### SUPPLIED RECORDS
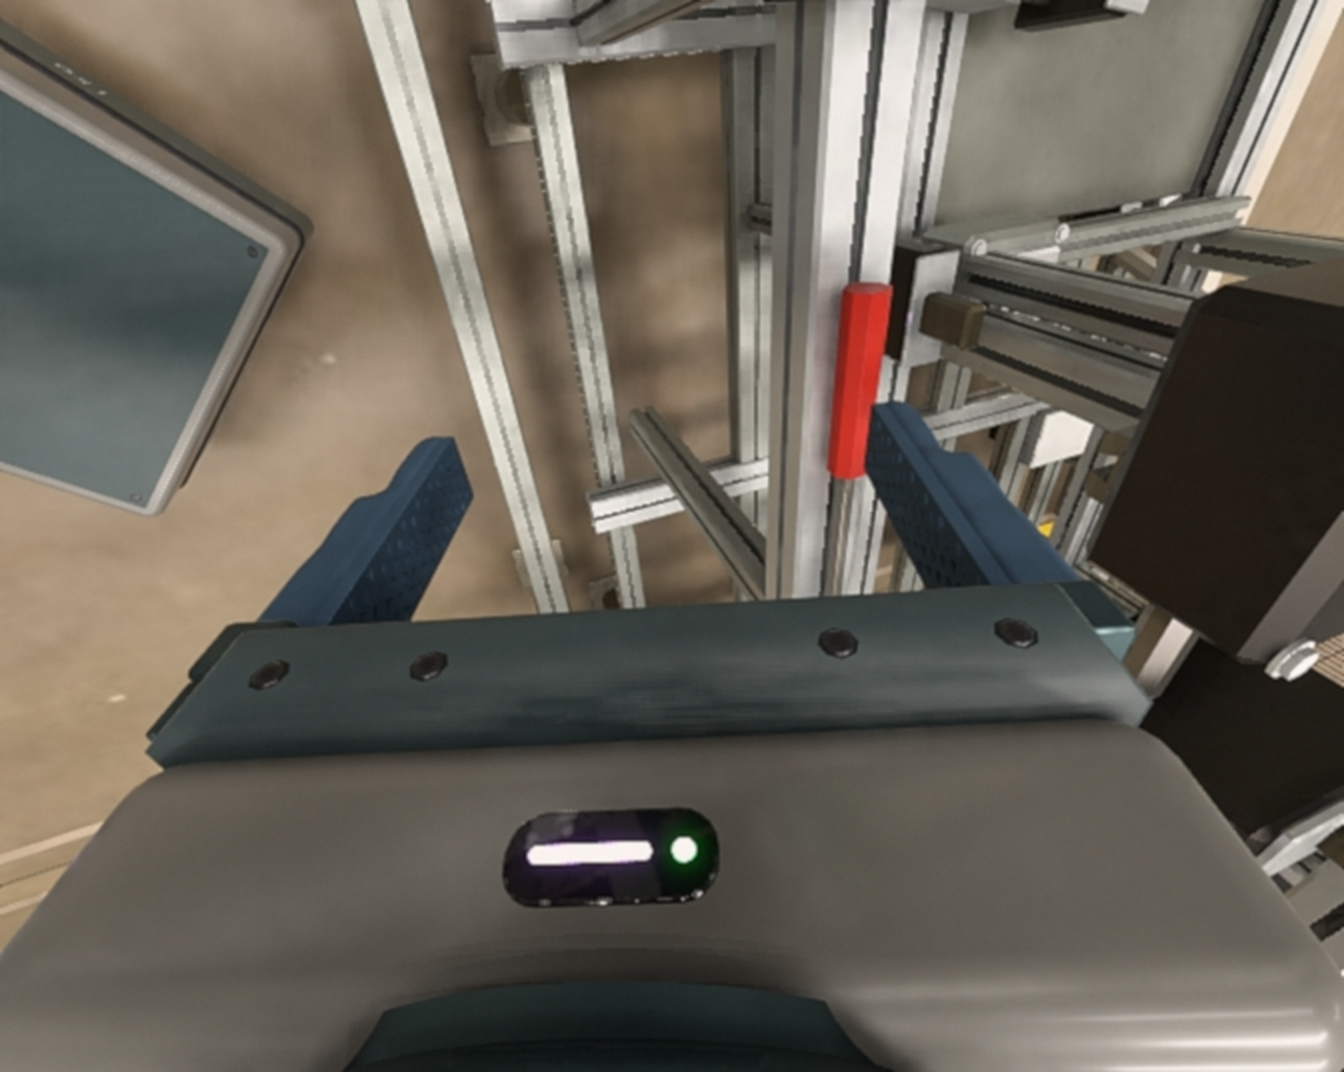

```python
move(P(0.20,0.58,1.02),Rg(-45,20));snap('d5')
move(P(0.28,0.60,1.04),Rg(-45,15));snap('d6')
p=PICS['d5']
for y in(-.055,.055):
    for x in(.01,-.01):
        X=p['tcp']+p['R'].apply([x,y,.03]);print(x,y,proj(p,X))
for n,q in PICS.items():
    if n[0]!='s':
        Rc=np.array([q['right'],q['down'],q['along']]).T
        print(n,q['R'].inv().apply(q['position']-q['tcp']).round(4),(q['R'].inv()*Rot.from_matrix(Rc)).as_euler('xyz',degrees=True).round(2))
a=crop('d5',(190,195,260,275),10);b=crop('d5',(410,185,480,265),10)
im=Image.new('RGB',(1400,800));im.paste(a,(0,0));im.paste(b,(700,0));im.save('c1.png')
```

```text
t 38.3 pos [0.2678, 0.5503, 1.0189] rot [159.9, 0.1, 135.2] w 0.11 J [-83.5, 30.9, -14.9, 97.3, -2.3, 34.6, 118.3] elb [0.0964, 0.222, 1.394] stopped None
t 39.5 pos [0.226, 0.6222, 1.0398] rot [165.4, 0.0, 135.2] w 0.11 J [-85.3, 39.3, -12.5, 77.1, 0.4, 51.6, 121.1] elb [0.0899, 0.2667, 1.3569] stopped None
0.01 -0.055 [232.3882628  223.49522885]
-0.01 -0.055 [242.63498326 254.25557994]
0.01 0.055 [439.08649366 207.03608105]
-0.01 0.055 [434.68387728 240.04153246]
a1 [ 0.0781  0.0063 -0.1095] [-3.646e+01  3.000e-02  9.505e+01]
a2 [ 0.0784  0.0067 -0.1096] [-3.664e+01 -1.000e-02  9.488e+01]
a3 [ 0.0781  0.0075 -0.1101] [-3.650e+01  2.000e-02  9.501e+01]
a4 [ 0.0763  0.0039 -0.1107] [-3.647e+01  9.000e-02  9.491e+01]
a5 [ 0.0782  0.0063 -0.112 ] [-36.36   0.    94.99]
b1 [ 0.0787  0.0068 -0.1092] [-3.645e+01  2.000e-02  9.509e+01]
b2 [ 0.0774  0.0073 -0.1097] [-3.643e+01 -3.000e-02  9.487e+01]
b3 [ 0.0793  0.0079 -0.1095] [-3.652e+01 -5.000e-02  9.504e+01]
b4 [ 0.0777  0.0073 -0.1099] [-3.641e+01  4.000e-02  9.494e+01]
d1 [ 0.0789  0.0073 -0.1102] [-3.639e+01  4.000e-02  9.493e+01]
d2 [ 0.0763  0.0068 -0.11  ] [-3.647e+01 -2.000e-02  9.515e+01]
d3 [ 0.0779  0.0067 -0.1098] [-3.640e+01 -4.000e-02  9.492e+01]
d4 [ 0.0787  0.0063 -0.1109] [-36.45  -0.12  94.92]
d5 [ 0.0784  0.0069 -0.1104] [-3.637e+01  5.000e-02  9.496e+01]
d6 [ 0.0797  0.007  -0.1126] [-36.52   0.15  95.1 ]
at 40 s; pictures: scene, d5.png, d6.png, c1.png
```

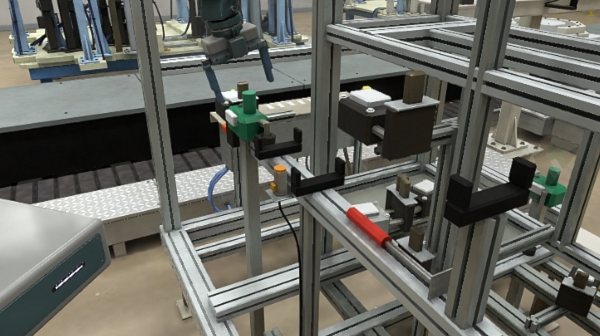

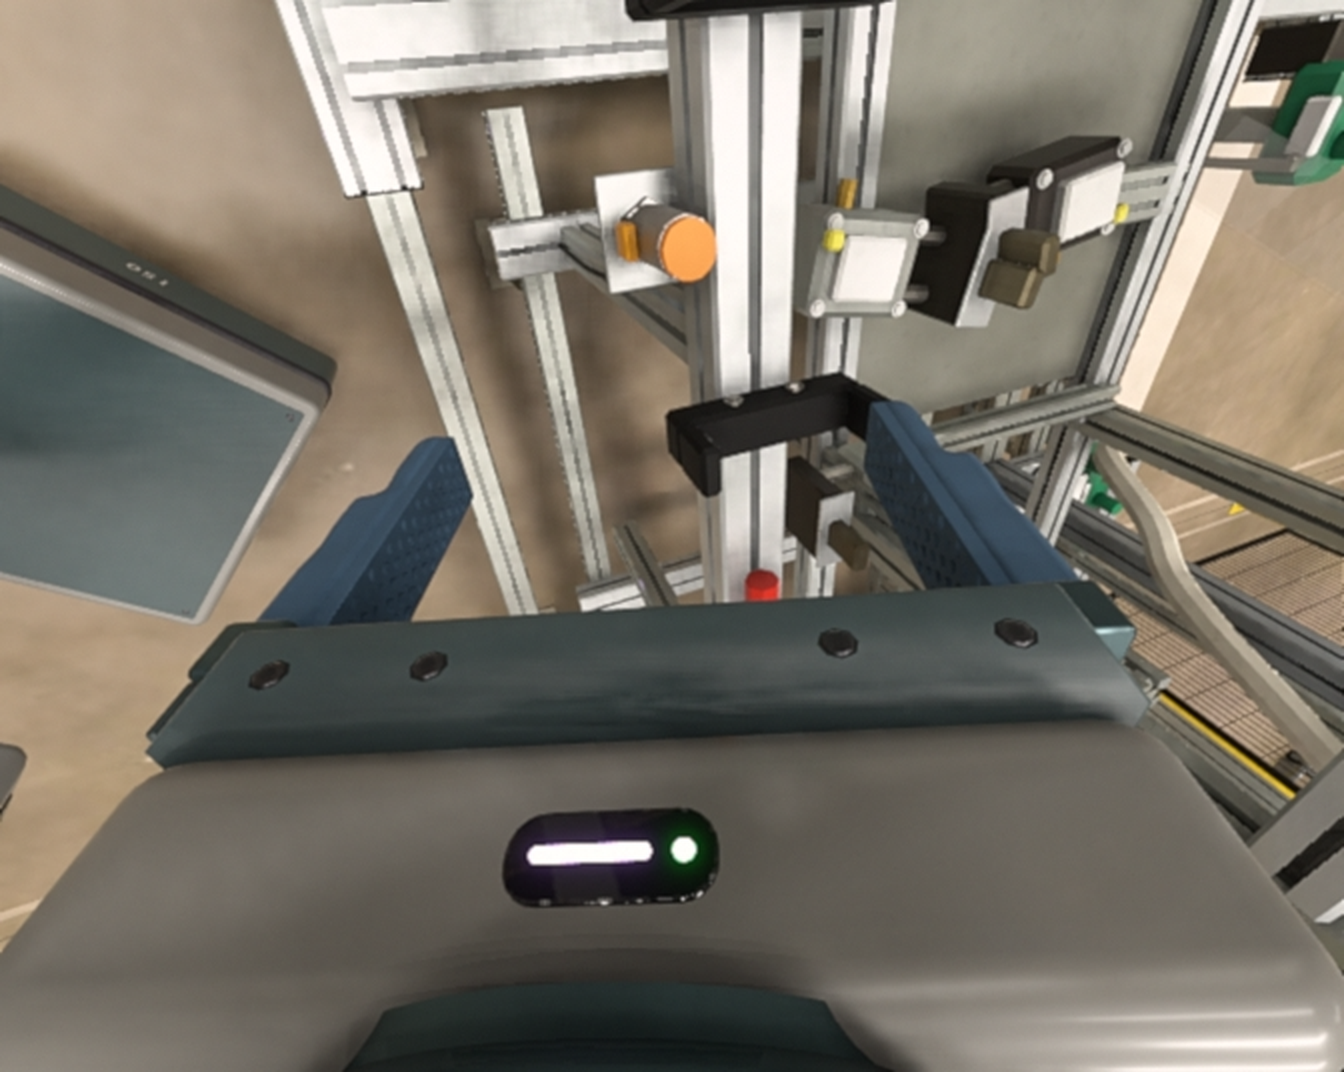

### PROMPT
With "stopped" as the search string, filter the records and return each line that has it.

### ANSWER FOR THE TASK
t 38.3 pos [0.2678, 0.5503, 1.0189] rot [159.9, 0.1, 135.2] w 0.11 J [-83.5, 30.9, -14.9, 97.3, -2.3, 34.6, 118.3] elb [0.0964, 0.222, 1.394] stopped None
t 39.5 pos [0.226, 0.6222, 1.0398] rot [165.4, 0.0, 135.2] w 0.11 J [-85.3, 39.3, -12.5, 77.1, 0.4, 51.6, 121.1] elb [0.0899, 0.2667, 1.3569] stopped None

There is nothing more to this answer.